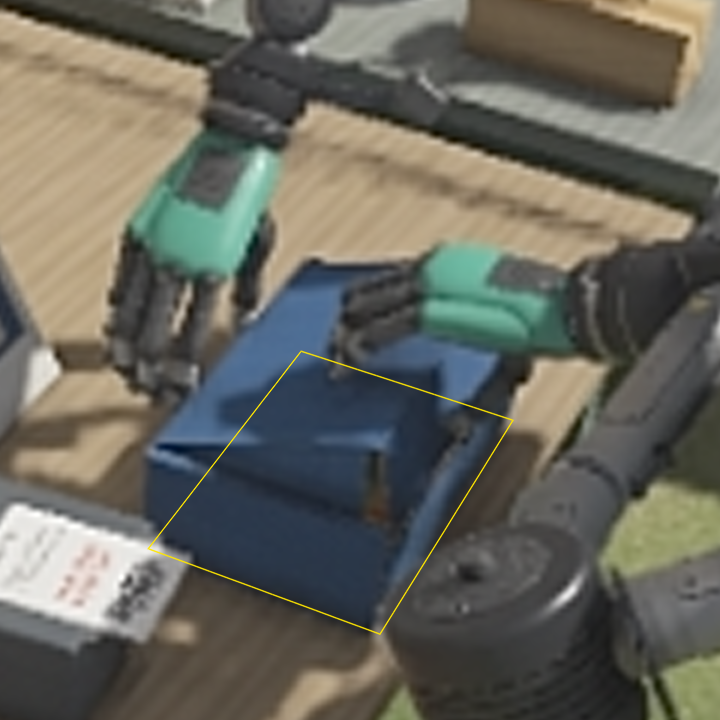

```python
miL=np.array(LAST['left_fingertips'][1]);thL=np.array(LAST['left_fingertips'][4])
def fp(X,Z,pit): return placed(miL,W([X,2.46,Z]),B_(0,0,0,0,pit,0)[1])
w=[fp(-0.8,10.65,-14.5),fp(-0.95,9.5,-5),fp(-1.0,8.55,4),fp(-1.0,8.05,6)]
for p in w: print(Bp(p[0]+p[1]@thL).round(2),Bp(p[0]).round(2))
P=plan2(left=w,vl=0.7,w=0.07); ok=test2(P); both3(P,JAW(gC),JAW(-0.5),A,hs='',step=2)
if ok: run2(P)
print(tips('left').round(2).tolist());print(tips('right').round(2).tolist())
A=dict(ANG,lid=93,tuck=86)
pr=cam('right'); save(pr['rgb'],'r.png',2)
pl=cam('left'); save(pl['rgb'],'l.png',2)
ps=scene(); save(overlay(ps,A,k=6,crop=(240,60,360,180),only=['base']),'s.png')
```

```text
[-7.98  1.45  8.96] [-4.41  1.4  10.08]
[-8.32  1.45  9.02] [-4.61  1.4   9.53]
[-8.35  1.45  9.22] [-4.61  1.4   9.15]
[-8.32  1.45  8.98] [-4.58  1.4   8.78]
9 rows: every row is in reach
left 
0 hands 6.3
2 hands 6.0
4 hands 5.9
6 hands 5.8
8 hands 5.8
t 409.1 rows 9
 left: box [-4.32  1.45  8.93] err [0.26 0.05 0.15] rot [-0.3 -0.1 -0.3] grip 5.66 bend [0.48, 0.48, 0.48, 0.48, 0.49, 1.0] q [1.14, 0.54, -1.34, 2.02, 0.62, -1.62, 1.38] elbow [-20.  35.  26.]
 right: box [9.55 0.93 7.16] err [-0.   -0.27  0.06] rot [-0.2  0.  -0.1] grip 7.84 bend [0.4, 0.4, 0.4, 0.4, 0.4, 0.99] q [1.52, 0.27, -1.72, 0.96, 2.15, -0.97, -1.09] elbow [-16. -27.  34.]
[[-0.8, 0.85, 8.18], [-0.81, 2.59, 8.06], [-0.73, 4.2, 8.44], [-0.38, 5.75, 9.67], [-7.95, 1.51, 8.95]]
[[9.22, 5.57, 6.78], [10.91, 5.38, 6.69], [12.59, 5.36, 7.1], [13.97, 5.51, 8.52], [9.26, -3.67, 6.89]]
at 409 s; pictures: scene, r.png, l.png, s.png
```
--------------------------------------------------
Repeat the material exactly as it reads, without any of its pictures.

```python
miL=np.array(LAST['left_fingertips'][1]);thL=np.array(LAST['left_fingertips'][4])
def fp(X,Z,pit): return placed(miL,W([X,2.46,Z]),B_(0,0,0,0,pit,0)[1])
w=[fp(-0.8,10.65,-14.5),fp(-0.95,9.5,-5),fp(-1.0,8.55,4),fp(-1.0,8.05,6)]
for p in w: print(Bp(p[0]+p[1]@thL).round(2),Bp(p[0]).round(2))
P=plan2(left=w,vl=0.7,w=0.07); ok=test2(P); both3(P,JAW(gC),JAW(-0.5),A,hs='',step=2)
if ok: run2(P)
print(tips('left').round(2).tolist());print(tips('right').round(2).tolist())
A=dict(ANG,lid=93,tuck=86)
pr=cam('right'); save(pr['rgb'],'r.png',2)
pl=cam('left'); save(pl['rgb'],'l.png',2)
ps=scene(); save(overlay(ps,A,k=6,crop=(240,60,360,180),only=['base']),'s.png')
```

```text
[-7.98  1.45  8.96] [-4.41  1.4  10.08]
[-8.32  1.45  9.02] [-4.61  1.4   9.53]
[-8.35  1.45  9.22] [-4.61  1.4   9.15]
[-8.32  1.45  8.98] [-4.58  1.4   8.78]
9 rows: every row is in reach
left 
0 hands 6.3
2 hands 6.0
4 hands 5.9
6 hands 5.8
8 hands 5.8
t 409.1 rows 9
 left: box [-4.32  1.45  8.93] err [0.26 0.05 0.15] rot [-0.3 -0.1 -0.3] grip 5.66 bend [0.48, 0.48, 0.48, 0.48, 0.49, 1.0] q [1.14, 0.54, -1.34, 2.02, 0.62, -1.62, 1.38] elbow [-20.  35.  26.]
 right: box [9.55 0.93 7.16] err [-0.   -0.27  0.06] rot [-0.2  0.  -0.1] grip 7.84 bend [0.4, 0.4, 0.4, 0.4, 0.4, 0.99] q [1.52, 0.27, -1.72, 0.96, 2.15, -0.97, -1.09] elbow [-16. -27.  34.]
[[-0.8, 0.85, 8.18], [-0.81, 2.59, 8.06], [-0.73, 4.2, 8.44], [-0.38, 5.75, 9.67], [-7.95, 1.51, 8.95]]
[[9.22, 5.57, 6.78], [10.91, 5.38, 6.69], [12.59, 5.36, 7.1], [13.97, 5.51, 8.52], [9.26, -3.67, 6.89]]
at 409 s; pictures: scene, r.png, l.png, s.png
```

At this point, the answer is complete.